Debajo de la ley flota el humor
que disuelve las cosas, las redime
en una ingravidez, un horizonte
donde se desanuda lo compacto
y lo justo, elevado de potencia,
ya no se reconoce ni se quiere
a sí mismo, monótono y puntual.
Es la misericordia de la risa.

Estos versos pertenecen a «Todo está sostenido por la risa», poema que integra Hacia la noche viva. La historia se presenta aquí como una potencia opresora, no sólo a través de sus horrores, de esa «épica sangrante» que tantas veces ha servido como teatro para las ambiciones personales, sino también a través de su capacidad de repetición, de su reiterativo, monológico “día a día”, su reproductibilidad irreflexiva y aterradora. Contra esta potencia, Rojas Guardia yergue la ligereza de la risa, encarnación irreverente de la gracia, antídoto contra el drama, la trama ubicua del poder.

Como Simone Weil antes que él, Rojas Guardia también concibe la gracia como esa porción de eternidad que rasga la historia y se derrama sobre ella, empapándola. Tanto para él como para nosotros, mientras somos sus lectores, la labor de la escritura consiste, no en refutar nuestra condición de sujetos históricos, sino en asumirnos como tales, desbrozando nuestros días con la risa incandescente de la gracia.

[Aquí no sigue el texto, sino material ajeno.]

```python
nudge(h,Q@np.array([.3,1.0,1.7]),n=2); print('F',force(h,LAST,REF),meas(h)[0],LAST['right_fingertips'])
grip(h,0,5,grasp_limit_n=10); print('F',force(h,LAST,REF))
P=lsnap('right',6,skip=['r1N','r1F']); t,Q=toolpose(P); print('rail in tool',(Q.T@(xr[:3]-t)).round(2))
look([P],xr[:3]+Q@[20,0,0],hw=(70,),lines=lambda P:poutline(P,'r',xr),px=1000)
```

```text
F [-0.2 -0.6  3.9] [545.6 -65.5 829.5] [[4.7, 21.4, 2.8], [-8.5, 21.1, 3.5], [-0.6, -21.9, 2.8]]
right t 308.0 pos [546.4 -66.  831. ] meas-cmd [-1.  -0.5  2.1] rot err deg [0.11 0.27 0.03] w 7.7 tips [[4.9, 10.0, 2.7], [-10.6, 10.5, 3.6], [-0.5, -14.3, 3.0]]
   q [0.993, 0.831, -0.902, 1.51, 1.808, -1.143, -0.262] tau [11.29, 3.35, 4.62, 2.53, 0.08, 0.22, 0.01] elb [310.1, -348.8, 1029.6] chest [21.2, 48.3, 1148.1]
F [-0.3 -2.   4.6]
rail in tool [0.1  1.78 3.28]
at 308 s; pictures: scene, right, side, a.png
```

Se trata de entender que bajo y tras la historia, más allá de ella, persiste la textura material del mundo, fulgurante, ajena a nociones tan mezquinas como trascendencia o inmanencia. Es necesario dirigir la mirada en esa dirección. Permitirnos abandonar nuestros sentidos habituales, recurrentes, y lanzarnos hacia lo indeterminado: mirar a nuestro alrededor con esa nitidez que posee «el Génesis libre de los ojos» –como dice el texto «La promesa visual». Dejarnos guiar, así, por esa risa que todo lo sostiene, secretamente.